リンゴ酸:ワインの味わいを左右する酸

ワイン入門者
リンゴ酸ってなんですか?

ワイン研究家
ブドウやワインに含まれる有機酸のひとつで、ほどよい量だとワインの品質を高めますが、多すぎると飲みづらくなります。

ワイン入門者
マロラクティック発酵で何が起こるの?

ワイン研究家
果皮の乳酸菌がリンゴ酸を分解し、乳酸と炭酸ガスになります。これによりリンゴ酸が減少し、ワインの酸味が柔らかくなります。
リンゴ酸とは。
ワインに含まれる成分「リンゴ酸」は、程よい量はワインの品質を高めます。しかし、多すぎると飲みにくいワインになってしまいます。
ワインの醸造中、果皮に付着している乳酸菌によってリンゴ酸は「乳酸」と「炭酸ガス」に分解されます(これを「マロラクティック発酵」と呼びます)。この分解によりリンゴ酸が減り、ワインの酸味が穏やかになってまろやかな味わいになります。
リンゴ酸とは?

リンゴ酸は、果実や野菜に自然に含まれる有機酸の一つです。ワイン造りでは、リンゴ酸はブドウの主要な酸であり、ワインの味わいを大きく左右します。リンゴ酸は、ワインに爽やかな酸味とキレ味を加え、タンニンと調和することによって、ワインのバランスを整えます。
ワインの味わいに及ぼすリンゴ酸の影響

ワインの風味において重要な役割を果たす酸の1つがリンゴ酸です。リンゴ酸は、ワインに酸味や新鮮さ、そして果実味をもたらします。リンゴ酸の含有量はブドウの品種、気候、土壌条件によって異なります。
リンゴ酸が豊富なワインは、爽やかで軽やかな酸味を持ち、熟したリンゴや洋ナシなどの果実のアロマが感じられます。
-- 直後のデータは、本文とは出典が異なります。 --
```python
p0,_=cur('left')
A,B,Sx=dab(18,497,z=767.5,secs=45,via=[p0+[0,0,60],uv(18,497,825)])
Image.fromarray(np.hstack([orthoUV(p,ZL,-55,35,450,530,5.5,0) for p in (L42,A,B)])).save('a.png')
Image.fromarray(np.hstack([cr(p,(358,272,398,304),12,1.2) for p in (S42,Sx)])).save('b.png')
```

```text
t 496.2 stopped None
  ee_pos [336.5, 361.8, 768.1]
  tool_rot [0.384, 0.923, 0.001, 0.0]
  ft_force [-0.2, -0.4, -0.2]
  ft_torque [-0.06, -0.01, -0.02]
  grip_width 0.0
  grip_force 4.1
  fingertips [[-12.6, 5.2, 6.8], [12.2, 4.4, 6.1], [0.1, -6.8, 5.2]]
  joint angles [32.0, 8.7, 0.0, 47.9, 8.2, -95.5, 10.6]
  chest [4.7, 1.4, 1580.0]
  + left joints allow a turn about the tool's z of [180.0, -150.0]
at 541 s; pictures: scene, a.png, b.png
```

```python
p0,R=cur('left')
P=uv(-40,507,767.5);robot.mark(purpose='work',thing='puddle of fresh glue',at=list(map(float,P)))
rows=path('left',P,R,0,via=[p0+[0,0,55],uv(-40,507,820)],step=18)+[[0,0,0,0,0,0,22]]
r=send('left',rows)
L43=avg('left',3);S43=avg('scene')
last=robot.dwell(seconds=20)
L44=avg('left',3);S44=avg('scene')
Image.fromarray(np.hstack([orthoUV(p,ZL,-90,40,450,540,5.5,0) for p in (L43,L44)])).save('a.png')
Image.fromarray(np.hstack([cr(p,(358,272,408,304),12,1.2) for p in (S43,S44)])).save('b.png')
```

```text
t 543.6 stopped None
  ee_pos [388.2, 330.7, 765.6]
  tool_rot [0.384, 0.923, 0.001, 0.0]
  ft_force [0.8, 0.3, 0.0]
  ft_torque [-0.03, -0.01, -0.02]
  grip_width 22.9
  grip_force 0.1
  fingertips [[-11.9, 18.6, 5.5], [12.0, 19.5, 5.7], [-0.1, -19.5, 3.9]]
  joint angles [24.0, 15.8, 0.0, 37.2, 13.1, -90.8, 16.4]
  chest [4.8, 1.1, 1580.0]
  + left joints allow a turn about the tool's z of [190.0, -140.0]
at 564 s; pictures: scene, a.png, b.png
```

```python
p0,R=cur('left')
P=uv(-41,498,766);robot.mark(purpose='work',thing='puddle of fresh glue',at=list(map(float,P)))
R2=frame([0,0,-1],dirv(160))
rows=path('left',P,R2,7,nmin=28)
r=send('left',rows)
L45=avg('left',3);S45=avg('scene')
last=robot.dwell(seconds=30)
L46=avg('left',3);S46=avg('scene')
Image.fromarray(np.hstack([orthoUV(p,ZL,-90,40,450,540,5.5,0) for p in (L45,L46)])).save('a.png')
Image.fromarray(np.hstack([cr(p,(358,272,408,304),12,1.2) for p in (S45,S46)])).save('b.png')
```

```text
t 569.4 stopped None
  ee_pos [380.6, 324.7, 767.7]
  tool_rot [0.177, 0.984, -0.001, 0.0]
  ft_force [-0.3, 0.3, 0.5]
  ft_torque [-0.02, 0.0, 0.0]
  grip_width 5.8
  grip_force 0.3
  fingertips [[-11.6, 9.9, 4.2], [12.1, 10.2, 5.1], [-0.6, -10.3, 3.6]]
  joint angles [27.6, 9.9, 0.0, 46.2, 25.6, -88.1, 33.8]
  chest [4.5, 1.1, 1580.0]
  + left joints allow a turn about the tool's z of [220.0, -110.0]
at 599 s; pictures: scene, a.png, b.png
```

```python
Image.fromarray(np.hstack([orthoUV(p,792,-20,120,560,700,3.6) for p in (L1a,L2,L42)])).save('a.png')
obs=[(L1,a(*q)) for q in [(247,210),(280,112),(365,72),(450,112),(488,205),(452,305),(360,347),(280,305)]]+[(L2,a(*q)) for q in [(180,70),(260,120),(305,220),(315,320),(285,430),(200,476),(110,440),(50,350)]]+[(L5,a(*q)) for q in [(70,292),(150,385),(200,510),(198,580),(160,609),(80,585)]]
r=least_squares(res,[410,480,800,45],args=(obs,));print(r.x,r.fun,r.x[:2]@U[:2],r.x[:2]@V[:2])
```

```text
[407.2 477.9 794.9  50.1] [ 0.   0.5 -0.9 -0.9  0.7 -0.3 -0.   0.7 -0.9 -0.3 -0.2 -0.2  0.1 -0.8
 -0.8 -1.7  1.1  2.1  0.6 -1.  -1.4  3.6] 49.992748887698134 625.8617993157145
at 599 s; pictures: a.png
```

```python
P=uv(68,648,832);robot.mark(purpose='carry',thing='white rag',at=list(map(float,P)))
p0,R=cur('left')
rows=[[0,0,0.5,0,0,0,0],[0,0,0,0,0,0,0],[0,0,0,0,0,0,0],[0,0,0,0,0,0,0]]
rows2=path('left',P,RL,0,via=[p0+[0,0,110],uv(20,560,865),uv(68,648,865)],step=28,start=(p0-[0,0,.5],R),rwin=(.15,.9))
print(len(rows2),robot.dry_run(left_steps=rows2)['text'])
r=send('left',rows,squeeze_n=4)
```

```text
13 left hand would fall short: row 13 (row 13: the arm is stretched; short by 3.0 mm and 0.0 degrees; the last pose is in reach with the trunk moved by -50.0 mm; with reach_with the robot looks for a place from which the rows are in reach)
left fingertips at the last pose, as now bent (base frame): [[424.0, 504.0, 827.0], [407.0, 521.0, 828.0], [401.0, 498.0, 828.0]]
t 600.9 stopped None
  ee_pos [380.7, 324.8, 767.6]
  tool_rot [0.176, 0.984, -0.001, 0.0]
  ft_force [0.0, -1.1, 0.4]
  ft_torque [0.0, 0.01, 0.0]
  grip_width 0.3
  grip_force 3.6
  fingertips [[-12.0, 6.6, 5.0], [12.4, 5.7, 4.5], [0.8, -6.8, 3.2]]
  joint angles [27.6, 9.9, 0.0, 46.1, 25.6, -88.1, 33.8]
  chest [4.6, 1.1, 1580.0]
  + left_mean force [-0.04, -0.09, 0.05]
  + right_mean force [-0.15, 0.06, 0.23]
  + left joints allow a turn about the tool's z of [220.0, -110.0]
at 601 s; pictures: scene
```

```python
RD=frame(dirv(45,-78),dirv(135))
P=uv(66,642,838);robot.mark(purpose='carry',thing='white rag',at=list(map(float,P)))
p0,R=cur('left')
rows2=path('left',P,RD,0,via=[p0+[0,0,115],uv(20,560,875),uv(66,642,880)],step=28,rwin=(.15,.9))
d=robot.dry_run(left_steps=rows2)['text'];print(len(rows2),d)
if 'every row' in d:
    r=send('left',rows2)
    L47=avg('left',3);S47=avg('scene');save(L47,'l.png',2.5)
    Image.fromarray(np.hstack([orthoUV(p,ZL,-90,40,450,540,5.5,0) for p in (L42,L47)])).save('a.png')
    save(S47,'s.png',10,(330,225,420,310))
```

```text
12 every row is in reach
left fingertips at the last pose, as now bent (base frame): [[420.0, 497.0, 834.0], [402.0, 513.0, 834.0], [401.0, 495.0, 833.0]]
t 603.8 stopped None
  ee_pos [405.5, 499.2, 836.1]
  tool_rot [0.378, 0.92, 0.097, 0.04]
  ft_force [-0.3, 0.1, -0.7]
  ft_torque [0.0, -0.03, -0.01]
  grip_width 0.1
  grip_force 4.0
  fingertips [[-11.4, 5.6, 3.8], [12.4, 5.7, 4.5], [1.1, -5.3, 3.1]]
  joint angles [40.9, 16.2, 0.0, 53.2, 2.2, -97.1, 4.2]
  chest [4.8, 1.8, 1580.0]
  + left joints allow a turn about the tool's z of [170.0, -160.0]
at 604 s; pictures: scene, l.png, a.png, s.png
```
また、リンゴ酸はタンニンとのバランスをとり、ワインの渋みを和らげる働きもあります。
多すぎるリンゴ酸がもたらす問題

多すぎるリンゴ酸がもたらす問題
リンゴ酸が過剰になると、ワインの味わいにマイナスに影響を及ぼします。過剰なリンゴ酸はワインを鋭く、酸っぱく感じさせ、バランスが崩れてしまいます。特に、熟度の低いブドウで作られた若いワインでは、リンゴ酸が突出することがあります。この酸味は時間とともに徐々に減少しますが、あまりに高いと、ワインが十分に熟成するまで楽しむことができません。さらに、高すぎるリンゴ酸は、ワインのpHを低下させ、微生物の増殖を促進する可能性があります。これにより、ワインが不安定になり、品質が低下するリスクが高まります。
マロラクティック発酵によるリンゴ酸の減少

マロラクティック発酵(乳酸発酵)では、リンゴ酸が乳酸細菌によって乳酸に変換されます。このプロセスは、ワインの酸味と複雑さを変化させます。リンゴ酸はシャープで酸っぱい酸であり、ワインにフレッシュ感を与えますが、乳酸はより滑らかでクリーミーな酸であり、ワインのまろやかさやコクに貢献します。
マロラクティック発酵は通常、ワインを熟成させる樽またはタンクの中で行われます。発酵の速度と程度は、温度、pH、ワインに含まれるリンゴ酸の量など、さまざまな要因によって異なります。多くのワインメーカーは、リンゴ酸のレベルとワインの最終的な味わいを制御するために、この発酵を管理しています。
マロラクティック発酵のメリット

マロラクティック発酵のメリット
マロラクティック発酵は、リンゴ酸をより穏やかな乳酸に変換するプロセスです。これにより、ワインの酸味がまろやかになり、口当たりが柔らかくなります。さらに、この発酵により、ワインの風味が豊かになり、より複雑でバランスのとれた味わいが生み出されます。